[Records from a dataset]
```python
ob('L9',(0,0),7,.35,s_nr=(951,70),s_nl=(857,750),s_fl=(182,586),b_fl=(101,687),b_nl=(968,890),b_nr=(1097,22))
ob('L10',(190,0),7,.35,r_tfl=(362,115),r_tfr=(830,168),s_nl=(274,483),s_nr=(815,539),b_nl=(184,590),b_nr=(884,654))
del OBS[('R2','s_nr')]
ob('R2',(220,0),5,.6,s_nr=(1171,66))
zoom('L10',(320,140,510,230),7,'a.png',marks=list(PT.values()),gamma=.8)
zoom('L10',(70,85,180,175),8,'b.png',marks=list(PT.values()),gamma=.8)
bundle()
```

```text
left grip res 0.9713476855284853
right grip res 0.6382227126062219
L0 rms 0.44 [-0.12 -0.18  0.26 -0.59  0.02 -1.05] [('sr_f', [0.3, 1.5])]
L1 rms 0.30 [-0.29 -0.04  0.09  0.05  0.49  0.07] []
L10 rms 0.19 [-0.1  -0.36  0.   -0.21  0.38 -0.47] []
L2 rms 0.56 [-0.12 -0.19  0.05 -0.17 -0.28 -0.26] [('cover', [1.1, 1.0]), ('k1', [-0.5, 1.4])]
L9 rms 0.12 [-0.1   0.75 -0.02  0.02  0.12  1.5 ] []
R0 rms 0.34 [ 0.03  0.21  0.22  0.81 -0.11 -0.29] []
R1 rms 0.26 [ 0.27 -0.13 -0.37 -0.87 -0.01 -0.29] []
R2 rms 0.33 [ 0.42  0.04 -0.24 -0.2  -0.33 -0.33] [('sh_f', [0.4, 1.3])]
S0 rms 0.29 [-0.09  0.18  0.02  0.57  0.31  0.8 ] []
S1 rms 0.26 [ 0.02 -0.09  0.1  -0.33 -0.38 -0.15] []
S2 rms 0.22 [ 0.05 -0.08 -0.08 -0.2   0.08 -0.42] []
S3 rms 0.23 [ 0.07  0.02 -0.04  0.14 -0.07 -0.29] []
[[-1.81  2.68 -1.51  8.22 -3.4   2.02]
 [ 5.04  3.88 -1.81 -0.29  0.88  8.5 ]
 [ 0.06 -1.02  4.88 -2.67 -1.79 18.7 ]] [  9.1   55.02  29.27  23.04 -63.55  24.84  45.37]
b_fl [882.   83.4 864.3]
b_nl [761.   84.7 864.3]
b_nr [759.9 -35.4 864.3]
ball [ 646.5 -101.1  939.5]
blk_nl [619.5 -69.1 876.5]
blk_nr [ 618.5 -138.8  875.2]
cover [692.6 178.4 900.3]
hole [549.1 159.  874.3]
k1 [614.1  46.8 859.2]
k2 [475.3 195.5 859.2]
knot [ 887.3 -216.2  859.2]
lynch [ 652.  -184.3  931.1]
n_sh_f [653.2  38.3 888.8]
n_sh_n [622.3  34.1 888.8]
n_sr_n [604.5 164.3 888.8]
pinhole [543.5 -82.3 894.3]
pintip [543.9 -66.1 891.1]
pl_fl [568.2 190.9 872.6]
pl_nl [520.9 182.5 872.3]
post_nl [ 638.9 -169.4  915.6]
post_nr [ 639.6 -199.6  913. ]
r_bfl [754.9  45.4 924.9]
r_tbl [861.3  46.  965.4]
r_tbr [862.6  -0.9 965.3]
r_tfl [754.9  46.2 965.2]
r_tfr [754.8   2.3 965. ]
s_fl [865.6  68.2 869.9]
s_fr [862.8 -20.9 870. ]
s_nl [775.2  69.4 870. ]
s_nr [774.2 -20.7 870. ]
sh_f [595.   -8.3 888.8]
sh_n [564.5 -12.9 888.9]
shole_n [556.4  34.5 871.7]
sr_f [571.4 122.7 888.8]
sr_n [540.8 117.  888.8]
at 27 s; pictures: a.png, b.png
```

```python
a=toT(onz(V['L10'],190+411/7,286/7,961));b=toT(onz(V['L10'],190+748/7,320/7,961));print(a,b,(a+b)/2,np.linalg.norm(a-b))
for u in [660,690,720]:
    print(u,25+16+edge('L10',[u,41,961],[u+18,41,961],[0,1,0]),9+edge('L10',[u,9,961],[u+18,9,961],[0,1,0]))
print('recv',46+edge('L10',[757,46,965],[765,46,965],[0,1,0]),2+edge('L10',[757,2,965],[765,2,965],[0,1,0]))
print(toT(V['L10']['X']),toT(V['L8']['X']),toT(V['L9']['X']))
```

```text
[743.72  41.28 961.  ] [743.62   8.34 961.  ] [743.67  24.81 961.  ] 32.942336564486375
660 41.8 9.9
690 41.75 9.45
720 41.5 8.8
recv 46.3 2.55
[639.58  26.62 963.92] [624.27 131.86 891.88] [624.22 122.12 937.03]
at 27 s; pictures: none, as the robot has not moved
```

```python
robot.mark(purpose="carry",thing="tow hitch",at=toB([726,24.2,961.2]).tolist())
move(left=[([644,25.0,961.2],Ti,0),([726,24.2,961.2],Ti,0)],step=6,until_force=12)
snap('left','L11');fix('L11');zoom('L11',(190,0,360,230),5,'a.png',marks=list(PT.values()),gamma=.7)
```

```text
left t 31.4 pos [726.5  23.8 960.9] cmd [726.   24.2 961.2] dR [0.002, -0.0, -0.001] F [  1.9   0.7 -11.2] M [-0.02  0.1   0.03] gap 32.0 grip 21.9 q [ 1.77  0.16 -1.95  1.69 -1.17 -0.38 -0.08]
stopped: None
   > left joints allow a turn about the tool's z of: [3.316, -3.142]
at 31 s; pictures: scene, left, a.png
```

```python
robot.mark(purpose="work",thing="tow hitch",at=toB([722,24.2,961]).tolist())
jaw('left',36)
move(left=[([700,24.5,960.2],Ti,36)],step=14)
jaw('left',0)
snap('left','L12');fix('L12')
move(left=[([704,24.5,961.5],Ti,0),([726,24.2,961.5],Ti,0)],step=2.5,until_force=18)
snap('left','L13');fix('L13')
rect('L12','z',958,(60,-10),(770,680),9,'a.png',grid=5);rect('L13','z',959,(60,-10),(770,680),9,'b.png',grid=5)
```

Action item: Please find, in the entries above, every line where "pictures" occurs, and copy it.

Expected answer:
at 27 s; pictures: a.png, b.png
at 27 s; pictures: none, as the robot has not moved
at 31 s; pictures: scene, left, a.png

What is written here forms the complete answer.